OPINION ON REHEARING

TAFT, Justice.

We grant appellee’s motion for rehearing, withdraw our opinion of December 14, 1995, and issue this opinion in its stead.

In this appeal, we decide whether the absolute two-year statute of limitations set out in the Texas Medical Liability and Insurance Improvement Act (“article 45901”) bars appellant’s, Margaret Campbell’s, claims for common-law negligence and gross negligence, deceptive trade practices, breach of warranty ajid breach of contract against ap-pellee, the MacGregor Medical Association (“MacGregor”), a professional association duly licensed to do business in the State of Texas as physicians. To answer this question, we must first decide whether a professional association falls within the definition of health care provider in article 4590i, section 1.03(a)(3). This determination will then allow us to decide two further issues: (1) whether the article 4590i statute of limitations bars a negligence claim when the injury was known within two years of its occurrence, but the substandard care was not discovered, and (2) whether article 4590i bars DTPA and contractual claims against MacGregor that are not based on negligence. We affirm in part, reverse in part, and remand.

I. Summary of Facts

On April 26, 1988, Danny Campbell drank some Kool-Aid contaminated with formaldehyde. He instantaneously started vomiting and felt intense pain and a burning sensation in his stomach and throat. His wife, Margaret, picked him up from work and took him [540]*540to the MacGregor Medical Clinic, where they told the clinic personnel that Danny had been poisoned.

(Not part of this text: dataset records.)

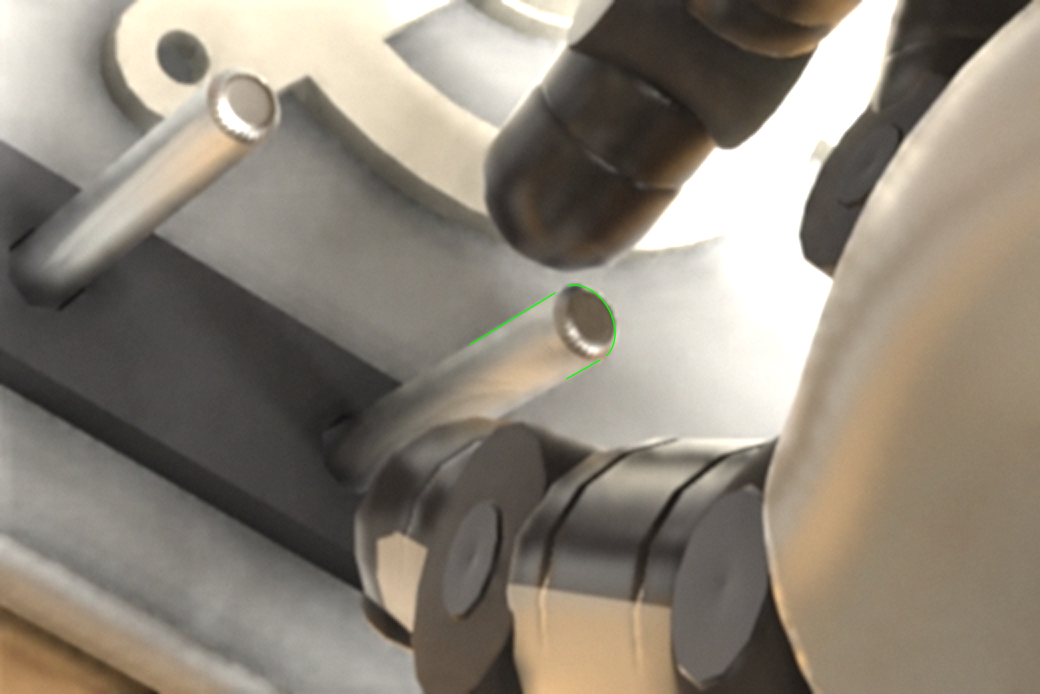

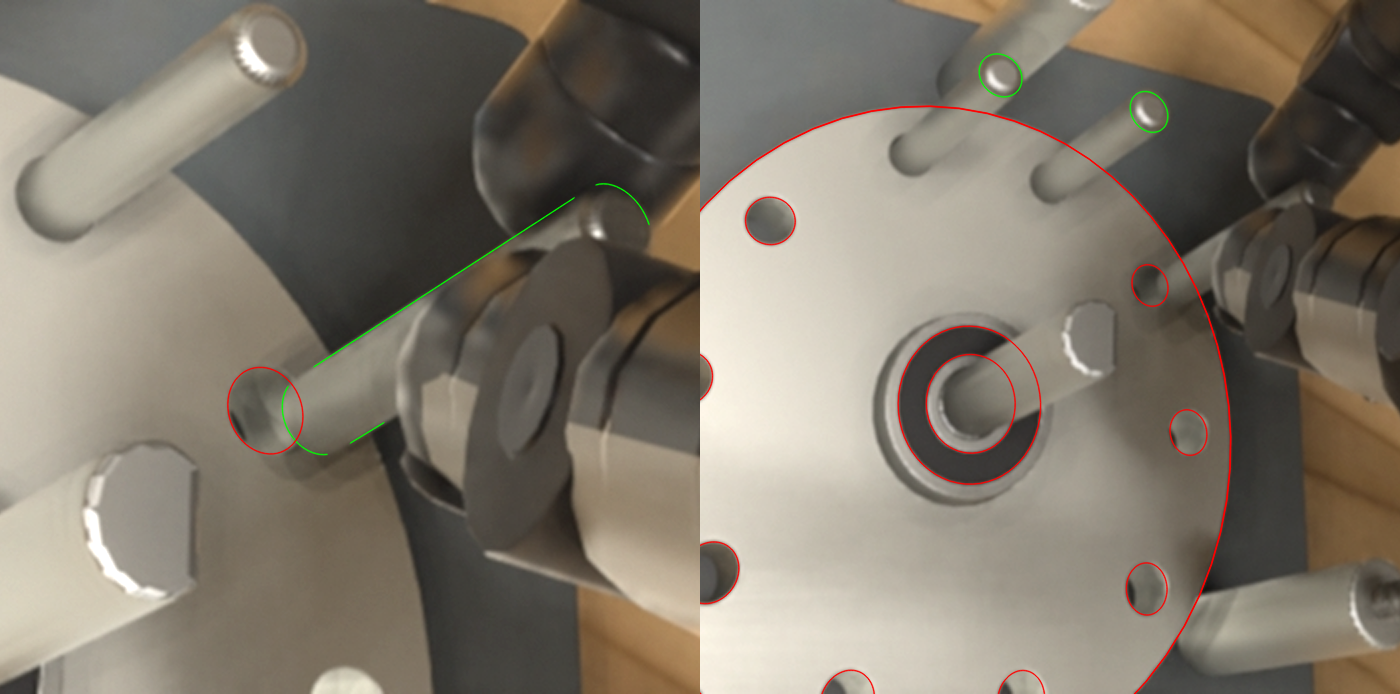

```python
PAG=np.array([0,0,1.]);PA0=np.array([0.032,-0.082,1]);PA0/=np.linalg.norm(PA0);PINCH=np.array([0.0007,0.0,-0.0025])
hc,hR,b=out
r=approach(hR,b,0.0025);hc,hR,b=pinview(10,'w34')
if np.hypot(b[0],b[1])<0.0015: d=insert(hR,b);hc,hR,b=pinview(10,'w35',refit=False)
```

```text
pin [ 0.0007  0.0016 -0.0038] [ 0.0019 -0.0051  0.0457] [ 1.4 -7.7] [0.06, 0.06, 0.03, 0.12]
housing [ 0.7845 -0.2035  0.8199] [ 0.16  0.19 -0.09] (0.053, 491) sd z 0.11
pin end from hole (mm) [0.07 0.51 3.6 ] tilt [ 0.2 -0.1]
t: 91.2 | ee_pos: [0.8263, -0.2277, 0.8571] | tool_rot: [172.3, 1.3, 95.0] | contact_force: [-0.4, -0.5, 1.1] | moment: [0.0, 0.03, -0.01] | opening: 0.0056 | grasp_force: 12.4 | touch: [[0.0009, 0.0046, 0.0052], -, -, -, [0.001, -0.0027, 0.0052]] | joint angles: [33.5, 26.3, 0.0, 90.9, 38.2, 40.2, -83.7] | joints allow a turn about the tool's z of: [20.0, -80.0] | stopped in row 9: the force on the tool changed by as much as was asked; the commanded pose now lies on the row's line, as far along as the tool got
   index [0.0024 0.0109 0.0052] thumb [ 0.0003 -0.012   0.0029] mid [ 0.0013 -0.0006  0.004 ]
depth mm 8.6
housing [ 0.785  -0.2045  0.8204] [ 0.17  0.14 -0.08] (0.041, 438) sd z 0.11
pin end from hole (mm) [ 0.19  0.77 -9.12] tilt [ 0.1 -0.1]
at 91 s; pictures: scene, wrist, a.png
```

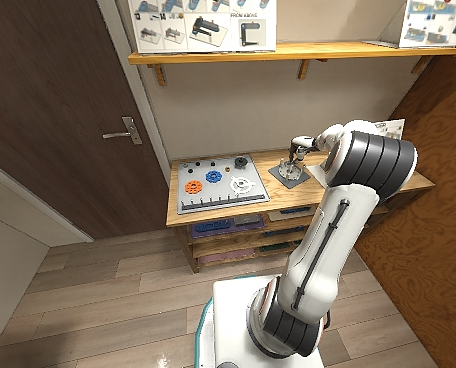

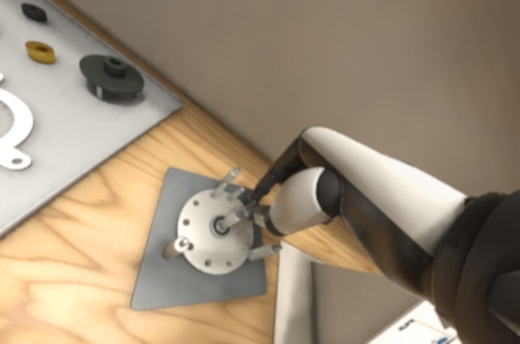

After about 45 minutes, he was seen by an internist, Dr. Arnold Berlin. The Kool-Aid was tested and found to contain formaldehyde. Dr. Berlin concluded that Danny had ingested formaldehyde, but assumed he had vomited all of it out of his system. Dr. Berlin did not pump Danny’s stomach, order a test to determine the level of formaldehyde in the blood, or treat him with activated charcoal. He did not call poison control or refer Danny to an emergency room. Dr. Berlin treated Danny with Maalox, advised him to continue to take Maalox if he experienced pain, and told him everything would be okay.

Over the next eight months, Danny’s condition deteriorated. Swallowing was painful, his stomach hurt whenever he ate, and he suffered intermittent episodes of vomiting. The stomach pain continued after he switched to a bland diet, and when the pain became virtually continuous, he consulted another doctor. On March 22,1989, Danny had major surgery on his stomach. Around that time, several doctors suggested that his stomach problems may have been avoided if his stomach had been pumped or he had been fed active charcoal when he originally ingested the formaldehyde.

In July 1989, a portion of Danny’s stomach was removed. The remainder was removed in August 1989. On December 28, 1990, Danny died.

II. Procedural History

MacGregor filed a motion for summary judgment on December 28, 1991, approximately a year after Campbell filed suit against it. The motion was denied on August 18,1993. Campbell’s tenth amended original petition was filed February 7, 1994. MacGregor filed a second motion for summary judgment on April 20,1994.

After soliciting and receiving letters from both parties in late August concerning the issue of whether article 4590i applied, the court granted the second motion on September 2, 1994, without specifying any grounds in the order. On October 27,1994, the court signed an order dismissing the intervention filed by Danny’s former employer and an order of nonsuit of Dr. Berlin.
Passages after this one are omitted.